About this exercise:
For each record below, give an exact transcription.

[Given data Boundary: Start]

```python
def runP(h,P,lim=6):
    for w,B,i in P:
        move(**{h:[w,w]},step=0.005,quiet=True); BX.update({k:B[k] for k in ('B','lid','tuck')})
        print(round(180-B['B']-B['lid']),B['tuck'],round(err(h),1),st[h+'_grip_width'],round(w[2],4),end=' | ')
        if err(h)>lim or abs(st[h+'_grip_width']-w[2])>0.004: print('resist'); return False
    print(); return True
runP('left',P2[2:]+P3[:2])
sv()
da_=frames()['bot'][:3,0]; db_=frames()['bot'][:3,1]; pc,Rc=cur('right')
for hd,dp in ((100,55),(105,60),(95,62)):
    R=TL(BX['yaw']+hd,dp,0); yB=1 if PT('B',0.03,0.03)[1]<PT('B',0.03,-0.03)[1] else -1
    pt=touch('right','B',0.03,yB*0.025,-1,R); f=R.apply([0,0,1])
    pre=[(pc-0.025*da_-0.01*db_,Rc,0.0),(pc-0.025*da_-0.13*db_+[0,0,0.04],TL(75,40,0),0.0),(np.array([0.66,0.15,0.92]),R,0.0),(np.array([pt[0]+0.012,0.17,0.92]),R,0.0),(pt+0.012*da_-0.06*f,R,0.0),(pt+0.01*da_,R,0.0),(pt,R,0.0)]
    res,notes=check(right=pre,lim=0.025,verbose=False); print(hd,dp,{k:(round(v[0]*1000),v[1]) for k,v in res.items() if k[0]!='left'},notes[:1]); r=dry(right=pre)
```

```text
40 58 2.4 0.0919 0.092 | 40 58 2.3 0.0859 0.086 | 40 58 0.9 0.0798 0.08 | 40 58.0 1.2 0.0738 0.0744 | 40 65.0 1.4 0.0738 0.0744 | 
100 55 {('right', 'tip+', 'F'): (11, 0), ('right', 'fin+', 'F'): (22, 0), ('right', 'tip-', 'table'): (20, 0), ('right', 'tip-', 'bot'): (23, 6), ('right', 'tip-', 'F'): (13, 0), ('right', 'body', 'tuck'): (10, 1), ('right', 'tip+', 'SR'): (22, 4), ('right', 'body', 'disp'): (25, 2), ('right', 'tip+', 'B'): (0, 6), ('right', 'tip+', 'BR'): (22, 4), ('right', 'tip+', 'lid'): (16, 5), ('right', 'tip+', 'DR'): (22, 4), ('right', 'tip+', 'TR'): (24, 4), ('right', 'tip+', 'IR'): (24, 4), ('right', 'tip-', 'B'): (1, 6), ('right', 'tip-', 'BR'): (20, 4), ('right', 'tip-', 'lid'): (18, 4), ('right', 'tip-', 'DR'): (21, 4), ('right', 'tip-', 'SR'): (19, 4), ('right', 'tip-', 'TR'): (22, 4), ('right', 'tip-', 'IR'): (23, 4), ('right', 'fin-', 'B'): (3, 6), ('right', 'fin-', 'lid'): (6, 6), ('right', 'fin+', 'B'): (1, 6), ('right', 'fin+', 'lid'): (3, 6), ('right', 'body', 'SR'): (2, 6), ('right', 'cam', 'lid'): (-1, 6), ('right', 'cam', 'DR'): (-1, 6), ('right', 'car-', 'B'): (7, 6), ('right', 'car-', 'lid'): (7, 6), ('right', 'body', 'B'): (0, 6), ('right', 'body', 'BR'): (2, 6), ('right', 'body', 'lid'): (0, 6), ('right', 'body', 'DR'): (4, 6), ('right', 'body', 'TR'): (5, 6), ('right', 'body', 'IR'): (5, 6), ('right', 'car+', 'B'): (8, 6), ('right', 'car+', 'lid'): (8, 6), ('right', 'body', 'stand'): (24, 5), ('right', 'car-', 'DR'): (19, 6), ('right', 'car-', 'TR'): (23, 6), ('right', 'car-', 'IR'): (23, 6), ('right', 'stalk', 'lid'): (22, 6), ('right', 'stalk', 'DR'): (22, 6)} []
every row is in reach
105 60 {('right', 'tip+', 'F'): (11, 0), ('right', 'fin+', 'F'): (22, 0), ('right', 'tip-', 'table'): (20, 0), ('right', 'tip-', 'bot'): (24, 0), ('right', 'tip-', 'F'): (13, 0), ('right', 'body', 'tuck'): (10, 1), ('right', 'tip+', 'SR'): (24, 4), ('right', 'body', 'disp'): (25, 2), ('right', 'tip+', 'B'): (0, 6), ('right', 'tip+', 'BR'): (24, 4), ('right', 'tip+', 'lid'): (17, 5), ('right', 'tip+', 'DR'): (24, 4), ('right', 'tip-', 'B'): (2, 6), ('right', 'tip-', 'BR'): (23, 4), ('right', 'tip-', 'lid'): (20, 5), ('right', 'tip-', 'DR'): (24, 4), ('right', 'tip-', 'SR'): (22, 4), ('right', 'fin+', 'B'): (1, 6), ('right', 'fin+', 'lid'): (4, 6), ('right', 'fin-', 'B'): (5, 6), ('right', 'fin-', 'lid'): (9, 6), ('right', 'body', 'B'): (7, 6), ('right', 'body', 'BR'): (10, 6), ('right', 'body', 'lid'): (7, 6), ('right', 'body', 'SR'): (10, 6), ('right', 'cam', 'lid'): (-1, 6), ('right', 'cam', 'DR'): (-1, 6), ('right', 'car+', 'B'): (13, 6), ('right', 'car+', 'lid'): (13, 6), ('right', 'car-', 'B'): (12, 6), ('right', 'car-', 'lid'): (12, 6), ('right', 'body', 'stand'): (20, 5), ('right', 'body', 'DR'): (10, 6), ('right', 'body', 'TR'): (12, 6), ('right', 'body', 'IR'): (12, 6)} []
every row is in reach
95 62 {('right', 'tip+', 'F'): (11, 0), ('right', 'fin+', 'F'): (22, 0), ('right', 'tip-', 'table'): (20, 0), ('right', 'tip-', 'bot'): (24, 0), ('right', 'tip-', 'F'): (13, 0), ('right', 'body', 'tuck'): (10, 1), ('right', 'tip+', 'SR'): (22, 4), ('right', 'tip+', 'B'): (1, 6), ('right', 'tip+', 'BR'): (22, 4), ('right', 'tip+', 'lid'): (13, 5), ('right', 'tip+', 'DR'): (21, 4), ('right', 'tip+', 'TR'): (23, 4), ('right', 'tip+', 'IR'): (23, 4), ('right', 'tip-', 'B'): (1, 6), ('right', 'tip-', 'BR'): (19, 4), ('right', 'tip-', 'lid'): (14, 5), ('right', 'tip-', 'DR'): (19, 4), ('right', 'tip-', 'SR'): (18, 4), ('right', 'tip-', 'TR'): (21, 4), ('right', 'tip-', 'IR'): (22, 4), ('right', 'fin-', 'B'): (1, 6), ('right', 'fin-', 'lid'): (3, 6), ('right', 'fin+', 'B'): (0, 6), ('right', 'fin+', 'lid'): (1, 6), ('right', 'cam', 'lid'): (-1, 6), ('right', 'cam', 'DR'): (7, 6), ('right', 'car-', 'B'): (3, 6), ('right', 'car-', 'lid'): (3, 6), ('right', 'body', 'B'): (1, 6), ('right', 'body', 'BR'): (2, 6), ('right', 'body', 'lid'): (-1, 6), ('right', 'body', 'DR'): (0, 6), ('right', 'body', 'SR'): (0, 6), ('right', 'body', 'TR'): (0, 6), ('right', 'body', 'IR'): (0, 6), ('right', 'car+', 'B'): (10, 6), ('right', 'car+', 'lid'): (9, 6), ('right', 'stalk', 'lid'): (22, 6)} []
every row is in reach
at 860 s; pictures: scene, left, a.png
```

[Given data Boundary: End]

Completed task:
```python
def runP(h,P,lim=6):
    for w,B,i in P:
        move(**{h:[w,w]},step=0.005,quiet=True); BX.update({k:B[k] for k in ('B','lid','tuck')})
        print(round(180-B['B']-B['lid']),B['tuck'],round(err(h),1),st[h+'_grip_width'],round(w[2],4),end=' | ')
        if err(h)>lim or abs(st[h+'_grip_width']-w[2])>0.004: print('resist'); return False
    print(); return True
runP('left',P2[2:]+P3[:2])
sv()
da_=frames()['bot'][:3,0]; db_=frames()['bot'][:3,1]; pc,Rc=cur('right')
for hd,dp in ((100,55),(105,60),(95,62)):
    R=TL(BX['yaw']+hd,dp,0); yB=1 if PT('B',0.03,0.03)[1]<PT('B',0.03,-0.03)[1] else -1
    pt=touch('right','B',0.03,yB*0.025,-1,R); f=R.apply([0,0,1])
    pre=[(pc-0.025*da_-0.01*db_,Rc,0.0),(pc-0.025*da_-0.13*db_+[0,0,0.04],TL(75,40,0),0.0),(np.array([0.66,0.15,0.92]),R,0.0),(np.array([pt[0]+0.012,0.17,0.92]),R,0.0),(pt+0.012*da_-0.06*f,R,0.0),(pt+0.01*da_,R,0.0),(pt,R,0.0)]
    res,notes=check(right=pre,lim=0.025,verbose=False); print(hd,dp,{k:(round(v[0]*1000),v[1]) for k,v in res.items() if k[0]!='left'},notes[:1]); r=dry(right=pre)
```

```text
40 58 2.4 0.0919 0.092 | 40 58 2.3 0.0859 0.086 | 40 58 0.9 0.0798 0.08 | 40 58.0 1.2 0.0738 0.0744 | 40 65.0 1.4 0.0738 0.0744 | 
100 55 {('right', 'tip+', 'F'): (11, 0), ('right', 'fin+', 'F'): (22, 0), ('right', 'tip-', 'table'): (20, 0), ('right', 'tip-', 'bot'): (23, 6), ('right', 'tip-', 'F'): (13, 0), ('right', 'body', 'tuck'): (10, 1), ('right', 'tip+', 'SR'): (22, 4), ('right', 'body', 'disp'): (25, 2), ('right', 'tip+', 'B'): (0, 6), ('right', 'tip+', 'BR'): (22, 4), ('right', 'tip+', 'lid'): (16, 5), ('right', 'tip+', 'DR'): (22, 4), ('right', 'tip+', 'TR'): (24, 4), ('right', 'tip+', 'IR'): (24, 4), ('right', 'tip-', 'B'): (1, 6), ('right', 'tip-', 'BR'): (20, 4), ('right', 'tip-', 'lid'): (18, 4), ('right', 'tip-', 'DR'): (21, 4), ('right', 'tip-', 'SR'): (19, 4), ('right', 'tip-', 'TR'): (22, 4), ('right', 'tip-', 'IR'): (23, 4), ('right', 'fin-', 'B'): (3, 6), ('right', 'fin-', 'lid'): (6, 6), ('right', 'fin+', 'B'): (1, 6), ('right', 'fin+', 'lid'): (3, 6), ('right', 'body', 'SR'): (2, 6), ('right', 'cam', 'lid'): (-1, 6), ('right', 'cam', 'DR'): (-1, 6), ('right', 'car-', 'B'): (7, 6), ('right', 'car-', 'lid'): (7, 6), ('right', 'body', 'B'): (0, 6), ('right', 'body', 'BR'): (2, 6), ('right', 'body', 'lid'): (0, 6), ('right', 'body', 'DR'): (4, 6), ('right', 'body', 'TR'): (5, 6), ('right', 'body', 'IR'): (5, 6), ('right', 'car+', 'B'): (8, 6), ('right', 'car+', 'lid'): (8, 6), ('right', 'body', 'stand'): (24, 5), ('right', 'car-', 'DR'): (19, 6), ('right', 'car-', 'TR'): (23, 6), ('right', 'car-', 'IR'): (23, 6), ('right', 'stalk', 'lid'): (22, 6), ('right', 'stalk', 'DR'): (22, 6)} []
every row is in reach
105 60 {('right', 'tip+', 'F'): (11, 0), ('right', 'fin+', 'F'): (22, 0), ('right', 'tip-', 'table'): (20, 0), ('right', 'tip-', 'bot'): (24, 0), ('right', 'tip-', 'F'): (13, 0), ('right', 'body', 'tuck'): (10, 1), ('right', 'tip+', 'SR'): (24, 4), ('right', 'body', 'disp'): (25, 2), ('right', 'tip+', 'B'): (0, 6), ('right', 'tip+', 'BR'): (24, 4), ('right', 'tip+', 'lid'): (17, 5), ('right', 'tip+', 'DR'): (24, 4), ('right', 'tip-', 'B'): (2, 6), ('right', 'tip-', 'BR'): (23, 4), ('right', 'tip-', 'lid'): (20, 5), ('right', 'tip-', 'DR'): (24, 4), ('right', 'tip-', 'SR'): (22, 4), ('right', 'fin+', 'B'): (1, 6), ('right', 'fin+', 'lid'): (4, 6), ('right', 'fin-', 'B'): (5, 6), ('right', 'fin-', 'lid'): (9, 6), ('right', 'body', 'B'): (7, 6), ('right', 'body', 'BR'): (10, 6), ('right', 'body', 'lid'): (7, 6), ('right', 'body', 'SR'): (10, 6), ('right', 'cam', 'lid'): (-1, 6), ('right', 'cam', 'DR'): (-1, 6), ('right', 'car+', 'B'): (13, 6), ('right', 'car+', 'lid'): (13, 6), ('right', 'car-', 'B'): (12, 6), ('right', 'car-', 'lid'): (12, 6), ('right', 'body', 'stand'): (20, 5), ('right', 'body', 'DR'): (10, 6), ('right', 'body', 'TR'): (12, 6), ('right', 'body', 'IR'): (12, 6)} []
every row is in reach
95 62 {('right', 'tip+', 'F'): (11, 0), ('right', 'fin+', 'F'): (22, 0), ('right', 'tip-', 'table'): (20, 0), ('right', 'tip-', 'bot'): (24, 0), ('right', 'tip-', 'F'): (13, 0), ('right', 'body', 'tuck'): (10, 1), ('right', 'tip+', 'SR'): (22, 4), ('right', 'tip+', 'B'): (1, 6), ('right', 'tip+', 'BR'): (22, 4), ('right', 'tip+', 'lid'): (13, 5), ('right', 'tip+', 'DR'): (21, 4), ('right', 'tip+', 'TR'): (23, 4), ('right', 'tip+', 'IR'): (23, 4), ('right', 'tip-', 'B'): (1, 6), ('right', 'tip-', 'BR'): (19, 4), ('right', 'tip-', 'lid'): (14, 5), ('right', 'tip-', 'DR'): (19, 4), ('right', 'tip-', 'SR'): (18, 4), ('right', 'tip-', 'TR'): (21, 4), ('right', 'tip-', 'IR'): (22, 4), ('right', 'fin-', 'B'): (1, 6), ('right', 'fin-', 'lid'): (3, 6), ('right', 'fin+', 'B'): (0, 6), ('right', 'fin+', 'lid'): (1, 6), ('right', 'cam', 'lid'): (-1, 6), ('right', 'cam', 'DR'): (7, 6), ('right', 'car-', 'B'): (3, 6), ('right', 'car-', 'lid'): (3, 6), ('right', 'body', 'B'): (1, 6), ('right', 'body', 'BR'): (2, 6), ('right', 'body', 'lid'): (-1, 6), ('right', 'body', 'DR'): (0, 6), ('right', 'body', 'SR'): (0, 6), ('right', 'body', 'TR'): (0, 6), ('right', 'body', 'IR'): (0, 6), ('right', 'car+', 'B'): (10, 6), ('right', 'car+', 'lid'): (9, 6), ('right', 'stalk', 'lid'): (22, 6)} []
every row is in reach
at 860 s; pictures: scene, left, a.png
```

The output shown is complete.